The shop used Object-Oriented programming - a technique in which each 'object type' is a subtype of some more fundamental type. This saves work because you can 'inherit' behaviors and constraints from the more fundamental type, and write new code only for the stuff that's actually different. In the case of the kangaroos, they 'inherited' from ground troopers (the base type for most of the non-aircraft in the simulation), and put in different data for returning an image, to make them look like kangaroos. They put in different parameters for movement, to make them faster than humans (a lot faster). They used the "not under orders/cut off from c-cubed-i" methods for troopers as the primary methods for the 'roos, to simulate that they didn't have objectives or strategies, and they set their morale to 'low' because mobs of kangaroos don't hang together or fight panic the way platoons of human soldiers do.
They got orders to include kangaroos about forty-eight hours before the scheduled demo, and did it in one night. They figured they were all set.
So, cut past the sales presentation and into the demo. Some pretty high-up officer from the Aussie air force is seated in the flight simulator, flying over this simulated battlefield in his simulated aircraft, and admiring all the simulated details.
And he spots a mob of kangaroos.
So, just to see how they'll react, he buzzes the 'roos. They scatter, of course, bounding away at a realistic kangaroo top-speed in a dozen different directions. The officer laughs, turns his airplane around to get a good look at how that's working, and then gets a nasty surprise. It seems that some of the kangaroos had regrouped, ducked around a nearby ridge and set up an ambush for him using surface-to-air missiles. He didn't see them, so around the ridge he went looking for them - and then he gets a shriek on his missile-detecting radar and the next second his simulated plane turns into a great big simulated fireball.
Yup.... the guys never quite managed to override that 'response to attack' method. Just forgot, I guess. And didn't see it in testing because they never actually *buzzed* the mob of 'roos and then got back into missile range.

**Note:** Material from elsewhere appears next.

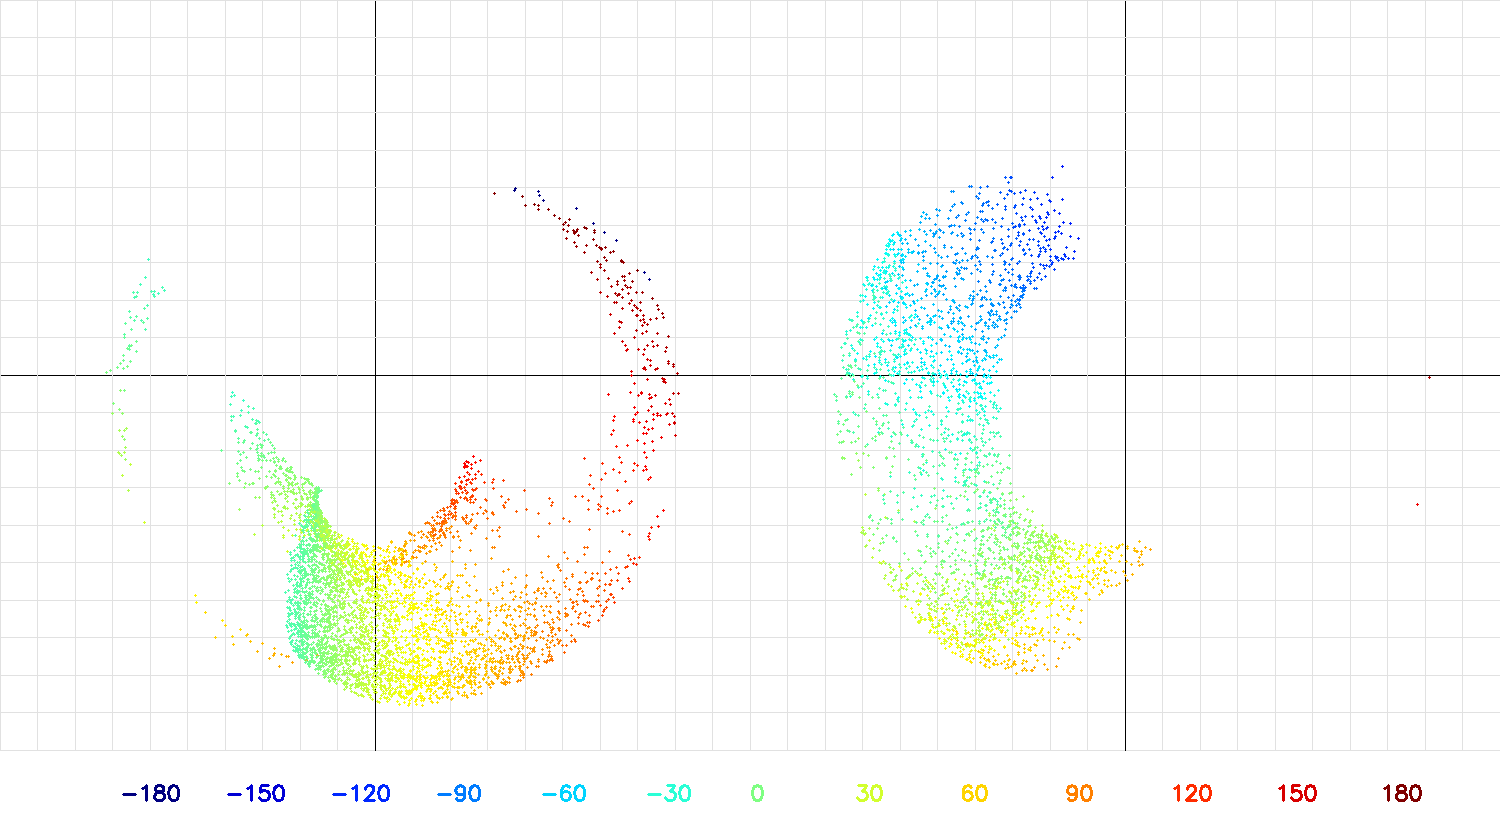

The unexpected thing? The officer was delighted. He'd been looking for a way to get his pilots trained to leave the damn mobs of kangaroos alone. He forbade the americans to fix the 'error'. And the Australians actually bought that system, complete with bazooka-packing kangaroos.
Vintage computer adverts: http://www.vintageadbrowser.com/computers-and-software-ads
The egg came first. Why? Well, everything either tastes like chicken or is made from soy. Chicken isn't made from soy, so it can't possibly be a derivative of it. Likewise, soy doesn't taste like chicken.
The egg came first, it hatched out a soybean and a chicken. The soybean evolved into veggie burgers, dirt, and Chevy Avalanches. The chicken eventually evolved into numerous animals, possibly including humans.